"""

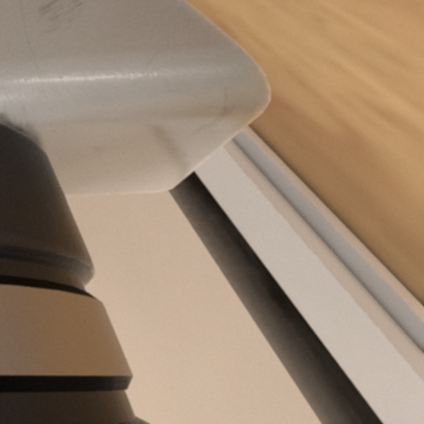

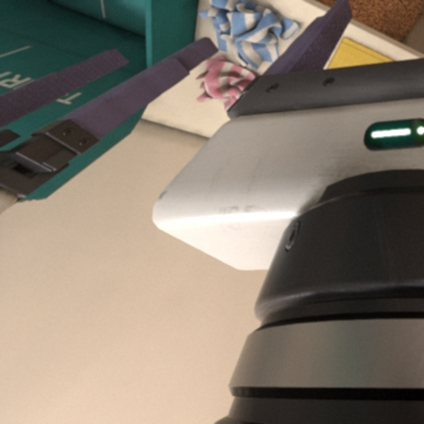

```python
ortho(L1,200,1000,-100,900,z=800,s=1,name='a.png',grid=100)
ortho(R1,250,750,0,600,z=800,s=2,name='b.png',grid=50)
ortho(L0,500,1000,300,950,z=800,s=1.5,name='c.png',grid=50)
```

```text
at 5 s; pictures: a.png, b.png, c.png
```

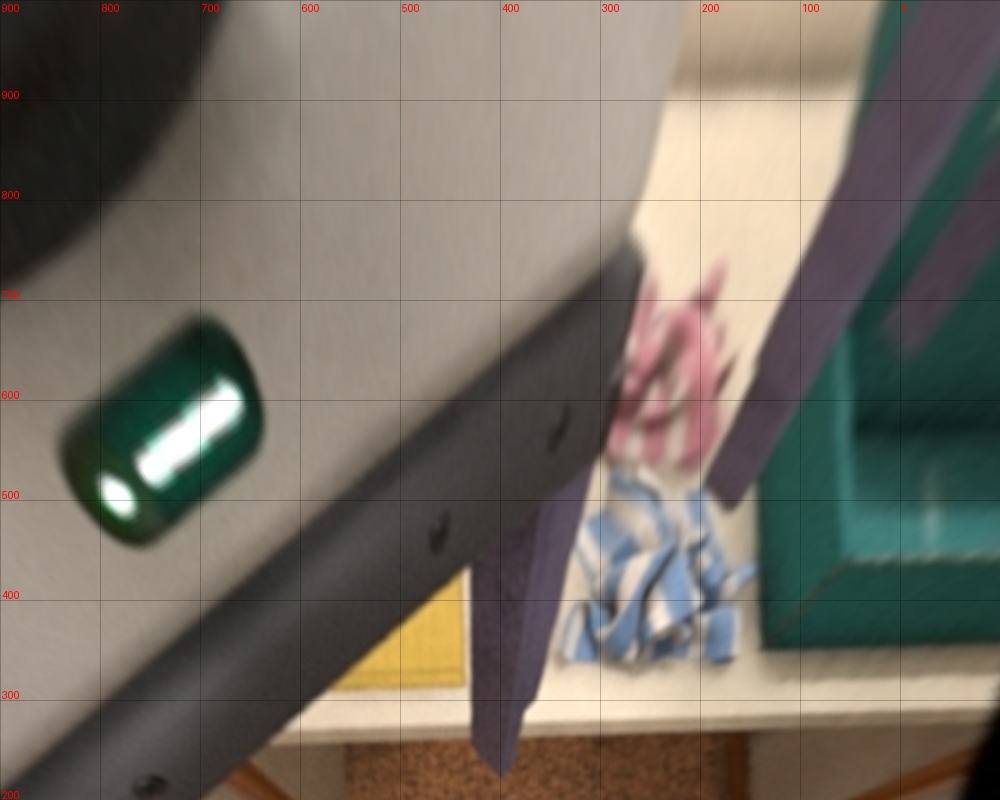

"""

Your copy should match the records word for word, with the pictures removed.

```python
ortho(L1,200,1000,-100,900,z=800,s=1,name='a.png',grid=100)
ortho(R1,250,750,0,600,z=800,s=2,name='b.png',grid=50)
ortho(L0,500,1000,300,950,z=800,s=1.5,name='c.png',grid=50)
```

```text
at 5 s; pictures: a.png, b.png, c.png
```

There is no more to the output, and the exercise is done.